X-ray crystallographic studies on (E)-4-oxo-3,4-dihydroquinazoline-2-carbaldehyde oxime (8). Data were collected on an Oxford-Diffraction Supernova diffractometer, equipped with a CCD area detector utilizing Cu-Kα radiation (λ = 1.5418 Å). A suitable crystal was attached to glass fibers using paratone-N oil and transferred to a goniostat, where they were cooled for data collection. Unit cell dimensions were determined and refined using 6738 (4.485° ≤ θ ≤ 77.063°) reflections. Empirical absorption corrections (multi-scan based on symmetry-related measurements) were applied using CrysAlis RED software.¹⁷ The structures were solved by direct method and refined on F² using full-matrix least-squares using SHELXL97.¹⁸ Software packages used: CrysAlis CCD¹⁷ for data collection, CrysAlis RED¹⁷ for cell refinement and data reduction, WINGX for geometric calculations,¹⁹ and DIAMOND²⁰ for molecular graphics. The non-H atoms were treated anisotropically. The hydrogen atoms were placed in calculated, ideal positions and refined as riding on their respective carbon atoms.
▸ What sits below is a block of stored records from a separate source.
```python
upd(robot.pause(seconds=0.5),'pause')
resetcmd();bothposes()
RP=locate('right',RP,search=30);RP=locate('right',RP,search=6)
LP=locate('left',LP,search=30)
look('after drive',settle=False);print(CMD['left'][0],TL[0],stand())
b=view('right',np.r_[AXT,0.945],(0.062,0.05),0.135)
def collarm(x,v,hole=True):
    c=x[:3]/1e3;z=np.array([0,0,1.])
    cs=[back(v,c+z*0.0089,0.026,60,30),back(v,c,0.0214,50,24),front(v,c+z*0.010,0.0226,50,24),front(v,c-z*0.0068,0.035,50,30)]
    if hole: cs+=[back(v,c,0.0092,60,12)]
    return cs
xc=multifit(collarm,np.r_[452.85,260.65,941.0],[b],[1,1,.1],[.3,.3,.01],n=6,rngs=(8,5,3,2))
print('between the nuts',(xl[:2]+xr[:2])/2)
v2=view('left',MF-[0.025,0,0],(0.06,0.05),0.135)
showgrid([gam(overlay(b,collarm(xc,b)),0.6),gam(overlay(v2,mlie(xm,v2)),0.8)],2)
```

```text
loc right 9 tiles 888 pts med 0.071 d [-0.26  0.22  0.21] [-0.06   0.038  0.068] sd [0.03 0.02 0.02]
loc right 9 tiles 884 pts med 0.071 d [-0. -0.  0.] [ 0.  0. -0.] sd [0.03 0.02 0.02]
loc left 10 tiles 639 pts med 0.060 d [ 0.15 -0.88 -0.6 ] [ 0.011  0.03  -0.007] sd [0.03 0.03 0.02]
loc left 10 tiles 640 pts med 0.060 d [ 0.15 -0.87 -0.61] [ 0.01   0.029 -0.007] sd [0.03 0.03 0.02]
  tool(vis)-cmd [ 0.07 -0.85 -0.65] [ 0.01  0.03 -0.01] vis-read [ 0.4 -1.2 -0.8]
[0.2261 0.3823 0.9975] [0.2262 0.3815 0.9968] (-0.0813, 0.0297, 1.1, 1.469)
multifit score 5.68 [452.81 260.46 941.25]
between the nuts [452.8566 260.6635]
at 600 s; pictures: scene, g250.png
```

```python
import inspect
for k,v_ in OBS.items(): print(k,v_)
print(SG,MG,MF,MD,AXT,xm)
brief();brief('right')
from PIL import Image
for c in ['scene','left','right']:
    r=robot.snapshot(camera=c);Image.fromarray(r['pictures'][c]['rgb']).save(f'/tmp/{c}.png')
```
Crystal refinement data for (E)-4-oxo-3,4-dihydroquinazoline-2-carbaldehyde oxime (8): isolated as colorless needles (from EtOH/H₂O vapor diffusion), C₉H₇N₃O₂, M = 189.18, Monoclinic, space group P2₁/c, a = 10.0944(12) Å, b = 9.8586(8) Å, c = 9.2424(10) Å, α = 90°, β = 11.696 (13)°, γ = 90°, V = 854.61(17) ų, Z = 4, T = 100(2) K, ρ_calcd = 0.908 g·cm⁻³, θ_max = 77.063°. Refinement of 128 parameters on 1780 independent reflections out of 6738 measured reflections (R_int = 0.0789) led to R₁ = 0.1182 [I > 2σ(I)], wR₂ = 0.3004 (all data), and S = 1.087 with the largest difference peak and hole of 0.581 and −0.326 e·Å⁻³, respectively. (CCDC: 2083591).